A presentation for $\mathbb Q_8\rtimes_{\phi}\mathbb Z_3$?

We know one of the presentation of $\mathbb Q_8$ is: $$\mathbb Q_8=\langle a,b,c|ab=c,bc=a,ca=b\rangle$$
and if we want to construct the semi-direct product of $\mathbb Q_8\rtimes\mathbb Z_3$; this can be carried out by defining a proper homomorphism, say $\phi$: $$\phi:=\mathbb Z_3\longrightarrow Aut(\mathbb Q_8)\cong\mathbb S_4$$ Usually, the groups which I had to examine, have been both cyclic, but this time one of them is the quaternion group, $\mathbb Q_8$. What I have learnt is to define a suitable homomorphism sending generators of groups to each other. So, here I should consider $\phi$ to send $x$ of order 3, as $\mathbb Z_3=\langle x\rangle$ to a correspondent element in $Aut(\mathbb Q_8)$.

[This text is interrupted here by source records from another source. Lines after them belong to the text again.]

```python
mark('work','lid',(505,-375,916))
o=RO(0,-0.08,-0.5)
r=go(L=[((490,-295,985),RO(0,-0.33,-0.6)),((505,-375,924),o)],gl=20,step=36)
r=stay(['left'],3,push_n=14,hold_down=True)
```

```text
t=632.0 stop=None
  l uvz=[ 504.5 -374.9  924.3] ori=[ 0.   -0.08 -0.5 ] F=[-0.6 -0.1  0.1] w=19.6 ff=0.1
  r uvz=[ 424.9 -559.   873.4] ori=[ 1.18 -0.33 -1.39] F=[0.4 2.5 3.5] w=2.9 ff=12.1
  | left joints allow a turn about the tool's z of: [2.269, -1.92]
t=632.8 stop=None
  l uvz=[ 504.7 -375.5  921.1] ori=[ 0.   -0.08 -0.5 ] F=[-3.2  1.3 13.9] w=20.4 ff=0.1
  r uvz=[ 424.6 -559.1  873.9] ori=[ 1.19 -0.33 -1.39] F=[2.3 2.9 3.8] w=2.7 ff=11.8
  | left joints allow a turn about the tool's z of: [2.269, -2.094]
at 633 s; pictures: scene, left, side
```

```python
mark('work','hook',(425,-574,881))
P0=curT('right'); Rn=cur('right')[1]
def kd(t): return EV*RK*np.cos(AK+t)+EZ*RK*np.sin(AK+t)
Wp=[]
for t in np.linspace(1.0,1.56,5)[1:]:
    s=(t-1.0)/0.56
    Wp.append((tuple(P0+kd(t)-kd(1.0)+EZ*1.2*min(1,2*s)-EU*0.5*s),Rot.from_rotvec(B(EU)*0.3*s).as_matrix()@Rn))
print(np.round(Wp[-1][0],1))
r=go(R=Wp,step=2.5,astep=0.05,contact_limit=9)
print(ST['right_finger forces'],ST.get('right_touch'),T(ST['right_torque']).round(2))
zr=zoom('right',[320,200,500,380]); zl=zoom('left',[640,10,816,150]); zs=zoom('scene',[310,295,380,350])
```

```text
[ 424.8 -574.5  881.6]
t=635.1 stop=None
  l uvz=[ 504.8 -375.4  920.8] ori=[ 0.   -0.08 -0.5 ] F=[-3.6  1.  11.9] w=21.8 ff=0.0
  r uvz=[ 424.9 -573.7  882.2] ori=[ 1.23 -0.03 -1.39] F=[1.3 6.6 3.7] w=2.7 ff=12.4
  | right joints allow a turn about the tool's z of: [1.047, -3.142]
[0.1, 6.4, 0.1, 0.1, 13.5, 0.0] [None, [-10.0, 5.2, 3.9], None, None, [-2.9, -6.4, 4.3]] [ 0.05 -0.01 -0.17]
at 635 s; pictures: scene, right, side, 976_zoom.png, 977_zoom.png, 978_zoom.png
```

My problem is to define a suitable homomorphism $\phi$ and then demonstrate an associated presentation of $\mathbb Q_8\rtimes_{\phi}\mathbb Z_3$. Thanks for the time you share.

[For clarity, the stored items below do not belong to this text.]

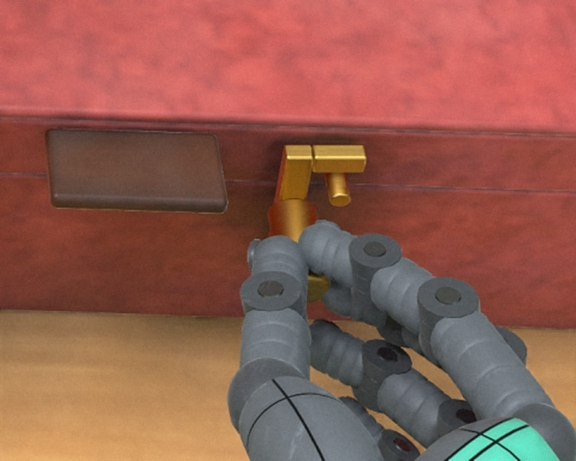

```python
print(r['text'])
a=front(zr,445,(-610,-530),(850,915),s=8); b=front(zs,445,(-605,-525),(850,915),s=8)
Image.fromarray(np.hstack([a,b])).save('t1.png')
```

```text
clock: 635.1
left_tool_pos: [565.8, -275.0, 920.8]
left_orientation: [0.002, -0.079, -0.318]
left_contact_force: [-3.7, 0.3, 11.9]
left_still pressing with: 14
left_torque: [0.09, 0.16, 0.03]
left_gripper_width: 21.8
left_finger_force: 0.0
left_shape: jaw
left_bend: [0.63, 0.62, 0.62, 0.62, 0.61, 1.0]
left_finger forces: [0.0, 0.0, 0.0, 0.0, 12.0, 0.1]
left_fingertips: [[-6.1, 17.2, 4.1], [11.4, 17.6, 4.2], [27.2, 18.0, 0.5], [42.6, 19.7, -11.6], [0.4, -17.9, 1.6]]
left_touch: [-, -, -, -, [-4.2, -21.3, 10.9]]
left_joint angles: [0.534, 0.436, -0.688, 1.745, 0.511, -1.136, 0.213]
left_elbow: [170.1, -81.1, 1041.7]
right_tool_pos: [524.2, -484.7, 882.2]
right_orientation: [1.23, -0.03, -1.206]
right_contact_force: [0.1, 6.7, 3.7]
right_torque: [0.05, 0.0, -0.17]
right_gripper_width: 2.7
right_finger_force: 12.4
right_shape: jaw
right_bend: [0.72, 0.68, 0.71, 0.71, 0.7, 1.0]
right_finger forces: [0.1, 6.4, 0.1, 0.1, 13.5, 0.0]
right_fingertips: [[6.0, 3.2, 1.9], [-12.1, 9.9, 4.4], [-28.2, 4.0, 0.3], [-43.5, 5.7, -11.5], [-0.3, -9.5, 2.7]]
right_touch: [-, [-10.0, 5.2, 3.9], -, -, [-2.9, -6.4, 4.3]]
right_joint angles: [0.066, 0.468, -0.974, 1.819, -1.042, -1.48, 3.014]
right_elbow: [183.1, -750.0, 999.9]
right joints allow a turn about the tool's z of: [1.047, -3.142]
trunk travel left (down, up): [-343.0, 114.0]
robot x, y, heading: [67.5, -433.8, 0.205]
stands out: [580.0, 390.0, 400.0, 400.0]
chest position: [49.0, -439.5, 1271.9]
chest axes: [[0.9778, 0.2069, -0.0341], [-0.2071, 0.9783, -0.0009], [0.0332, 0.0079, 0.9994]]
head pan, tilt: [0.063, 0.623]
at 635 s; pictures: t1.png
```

Solutions Collecting From Web of "A presentation for $\mathbb Q_8\rtimes_{\phi}\mathbb Z_3$?"

Pick any element of order $3$ in $S_4$ to get a homomorphism $\varphi \colon ~ \mathbb{Z}_3 \to \mathrm{Aut}(\mathbb{Q}_8)$. The presentation of the semi-direct product is then given by
\mathbb{Q}_8 \rtimes_\varphi \mathbb{Z}_3 = \langle a,b,c, x \mid ab = c, bc = a, ca = b, x^3 = 1, a^x = a^{\varphi(x)}, b^x = b^{\varphi(x)}, c^x = c^{\varphi(x)} \rangle,
a disjoint union of presentations of the original groups plus the conjugation relations induced by the action $\varphi$.

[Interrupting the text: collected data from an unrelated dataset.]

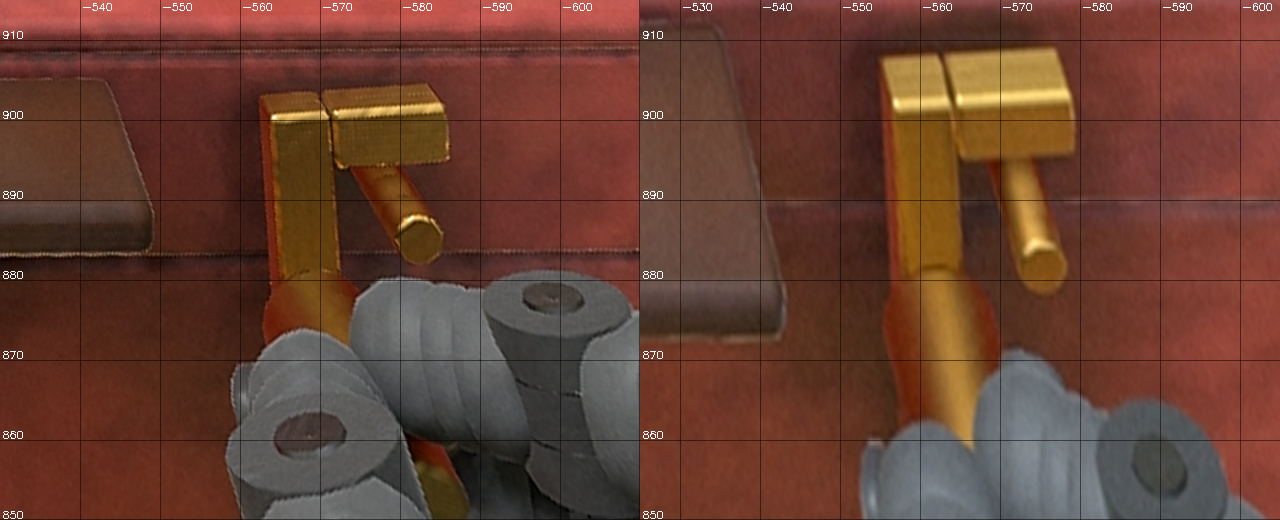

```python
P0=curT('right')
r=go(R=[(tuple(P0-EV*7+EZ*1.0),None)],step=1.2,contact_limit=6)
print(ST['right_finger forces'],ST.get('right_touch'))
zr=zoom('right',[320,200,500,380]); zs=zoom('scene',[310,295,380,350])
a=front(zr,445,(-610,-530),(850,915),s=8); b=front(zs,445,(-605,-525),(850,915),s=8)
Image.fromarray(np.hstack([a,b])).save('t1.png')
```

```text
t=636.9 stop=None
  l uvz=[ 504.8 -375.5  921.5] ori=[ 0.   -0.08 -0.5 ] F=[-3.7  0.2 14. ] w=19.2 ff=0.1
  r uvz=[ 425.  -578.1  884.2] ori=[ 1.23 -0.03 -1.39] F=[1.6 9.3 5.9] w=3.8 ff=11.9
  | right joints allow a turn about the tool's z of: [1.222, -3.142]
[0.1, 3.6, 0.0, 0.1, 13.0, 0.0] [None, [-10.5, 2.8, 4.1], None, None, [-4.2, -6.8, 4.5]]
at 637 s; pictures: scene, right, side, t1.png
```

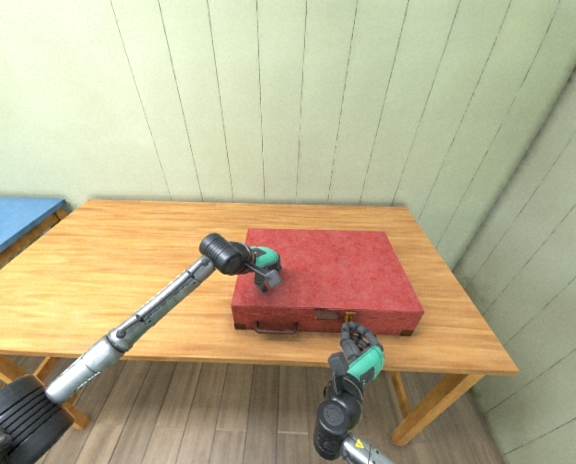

Let $G=Q_8\rtimes \mathbb{Z}_3$, and suppose that action of $\mathbb{Z}_3$ on $Q_8$ (by conjugation) is non-trivial. Sicne $Q_8$ has three subgroups of order 4: $\langle i\rangle$, $\langle j\rangle$, $\langle k\rangle$; the conjugation action of $\mathbb{Z}_3$ on $Q_8$ will permute these subgroups. As $|\mathbb{Z}_3|=3$, orbit of a subgroup will have order 1 or 3; hence if one subgroup is fixed, then all subgroups will be fixed by $\mathbb{Z}_3$.

If one (hence all) subgroups fixed, then consider action of $\mathbb{Z}_3$ on $\langle i\rangle=\{1,-1,i,-i\}$ by conjugation. Since $-1$ is unique element of order 2 here, it will be fixed by $\mathbb{Z}_3$. Hence, $\mathbb{Z}_3$ will permute $\{i,-i\}$ by conjugation. But, again, orbit of $i$ should have order $1$ or $3$; the only possibility is that orbit should be singleton. We conclude that, if $\mathbb{Z}_3$ fixes $\langle i\rangle$, then it fixes this subgroups pointwise, and similarly, it will fix $\langle j\rangle$, $\langle k\rangle$ pointwise. Therefore, action of $\mathbb{Z}_3$ on $Q_8$ is trivial, a contradiction.

Hence, the non-trivial action of $\mathbb{Z}_3$ must permute the subgroups
$\langle i\rangle$, $\langle j\rangle$, $\langle k\rangle$ cyclically.

Now, we can easilt define a homomorphism you wanted: if $\mathbb{Z}_3=\langle z|z^3=1\rangle$, define

$z\mapsto \{ i\mapsto j, j\mapsto k, k\mapsto i\} $, i.e. $ z^{-1}.i.z=j, z^{-1}.j.z=k$, $z^{-1}.k.z=i$.

(Remark: this shows that there is only one non-trivial semidirect product of $Q_8$ by $\mathbb{Z}_3$; hence there is unique group $G$ such that $G=Q_8 \rtimes_{1} \mathbb{Z}_3$. The only such group is $SL(2,\mathbb{Z}_3)$.)